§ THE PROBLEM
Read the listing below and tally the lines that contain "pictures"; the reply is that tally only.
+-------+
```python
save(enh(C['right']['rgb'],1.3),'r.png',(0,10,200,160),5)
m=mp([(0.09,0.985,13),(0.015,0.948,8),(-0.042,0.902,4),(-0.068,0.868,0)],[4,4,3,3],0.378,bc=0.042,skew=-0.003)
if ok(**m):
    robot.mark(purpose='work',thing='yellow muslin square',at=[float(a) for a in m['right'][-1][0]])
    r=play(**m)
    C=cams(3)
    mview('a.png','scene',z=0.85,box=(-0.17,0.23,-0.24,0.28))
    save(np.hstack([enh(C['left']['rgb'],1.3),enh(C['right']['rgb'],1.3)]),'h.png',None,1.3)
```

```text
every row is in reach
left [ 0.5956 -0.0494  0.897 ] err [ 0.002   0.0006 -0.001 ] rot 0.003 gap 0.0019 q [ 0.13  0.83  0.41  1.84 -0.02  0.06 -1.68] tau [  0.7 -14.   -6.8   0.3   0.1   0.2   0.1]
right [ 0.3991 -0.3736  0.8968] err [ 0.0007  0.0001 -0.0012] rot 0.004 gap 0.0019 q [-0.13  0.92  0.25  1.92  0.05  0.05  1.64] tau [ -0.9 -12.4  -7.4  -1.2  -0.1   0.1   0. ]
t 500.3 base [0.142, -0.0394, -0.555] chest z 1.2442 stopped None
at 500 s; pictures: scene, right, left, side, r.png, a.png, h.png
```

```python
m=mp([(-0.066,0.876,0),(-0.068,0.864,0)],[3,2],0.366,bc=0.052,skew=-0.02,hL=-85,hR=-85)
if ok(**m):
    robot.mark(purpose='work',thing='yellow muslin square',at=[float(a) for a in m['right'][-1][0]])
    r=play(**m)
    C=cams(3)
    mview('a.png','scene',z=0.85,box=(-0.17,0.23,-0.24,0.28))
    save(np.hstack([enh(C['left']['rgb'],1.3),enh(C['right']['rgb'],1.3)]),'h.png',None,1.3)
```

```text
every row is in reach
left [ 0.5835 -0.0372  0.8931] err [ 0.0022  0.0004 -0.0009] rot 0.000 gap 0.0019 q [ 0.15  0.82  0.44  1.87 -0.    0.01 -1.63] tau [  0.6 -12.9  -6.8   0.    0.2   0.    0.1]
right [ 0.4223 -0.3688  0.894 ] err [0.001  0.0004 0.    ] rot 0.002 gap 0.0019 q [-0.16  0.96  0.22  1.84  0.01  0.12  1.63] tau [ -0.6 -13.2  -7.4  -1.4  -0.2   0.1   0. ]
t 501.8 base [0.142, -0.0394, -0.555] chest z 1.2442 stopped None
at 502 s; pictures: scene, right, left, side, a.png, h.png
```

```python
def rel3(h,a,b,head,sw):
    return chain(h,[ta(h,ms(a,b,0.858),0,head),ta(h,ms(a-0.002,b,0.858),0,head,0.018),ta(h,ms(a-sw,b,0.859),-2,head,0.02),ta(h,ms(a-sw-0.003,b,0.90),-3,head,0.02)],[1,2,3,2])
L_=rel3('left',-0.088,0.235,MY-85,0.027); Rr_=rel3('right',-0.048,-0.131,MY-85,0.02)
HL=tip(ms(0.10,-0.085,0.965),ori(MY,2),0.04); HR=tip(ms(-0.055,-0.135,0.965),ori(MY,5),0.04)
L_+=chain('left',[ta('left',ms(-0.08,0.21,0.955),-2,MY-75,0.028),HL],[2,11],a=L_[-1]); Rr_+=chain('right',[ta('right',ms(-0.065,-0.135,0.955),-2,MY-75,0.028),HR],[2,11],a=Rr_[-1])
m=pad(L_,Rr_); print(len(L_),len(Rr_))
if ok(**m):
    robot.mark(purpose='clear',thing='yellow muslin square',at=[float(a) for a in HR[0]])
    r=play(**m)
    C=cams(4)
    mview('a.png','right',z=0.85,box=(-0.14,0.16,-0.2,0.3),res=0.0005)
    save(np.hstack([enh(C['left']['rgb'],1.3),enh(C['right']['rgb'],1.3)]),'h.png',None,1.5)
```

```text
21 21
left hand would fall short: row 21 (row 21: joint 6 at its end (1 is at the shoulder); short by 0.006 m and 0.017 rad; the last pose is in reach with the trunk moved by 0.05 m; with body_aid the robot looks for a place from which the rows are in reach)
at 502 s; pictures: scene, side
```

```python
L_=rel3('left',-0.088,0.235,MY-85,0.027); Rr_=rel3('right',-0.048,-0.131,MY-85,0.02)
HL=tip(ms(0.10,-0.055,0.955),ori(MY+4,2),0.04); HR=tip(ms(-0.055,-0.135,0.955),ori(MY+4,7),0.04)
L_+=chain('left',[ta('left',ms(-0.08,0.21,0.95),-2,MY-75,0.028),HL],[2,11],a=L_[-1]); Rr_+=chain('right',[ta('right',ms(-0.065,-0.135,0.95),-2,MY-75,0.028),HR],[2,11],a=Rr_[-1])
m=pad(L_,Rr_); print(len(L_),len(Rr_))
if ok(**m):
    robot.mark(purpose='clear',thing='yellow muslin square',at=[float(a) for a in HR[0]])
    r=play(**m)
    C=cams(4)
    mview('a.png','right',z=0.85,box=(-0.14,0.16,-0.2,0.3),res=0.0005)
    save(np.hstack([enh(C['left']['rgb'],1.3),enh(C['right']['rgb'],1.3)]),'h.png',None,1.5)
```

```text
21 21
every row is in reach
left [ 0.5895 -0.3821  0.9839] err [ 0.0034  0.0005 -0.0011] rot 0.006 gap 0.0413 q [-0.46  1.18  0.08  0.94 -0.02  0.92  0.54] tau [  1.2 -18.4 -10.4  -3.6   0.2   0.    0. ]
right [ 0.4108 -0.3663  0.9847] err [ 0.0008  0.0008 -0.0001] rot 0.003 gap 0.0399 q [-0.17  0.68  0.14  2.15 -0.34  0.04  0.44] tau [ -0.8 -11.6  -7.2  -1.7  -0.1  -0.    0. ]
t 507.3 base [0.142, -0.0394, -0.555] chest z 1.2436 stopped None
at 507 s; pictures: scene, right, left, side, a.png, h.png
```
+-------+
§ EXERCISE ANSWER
4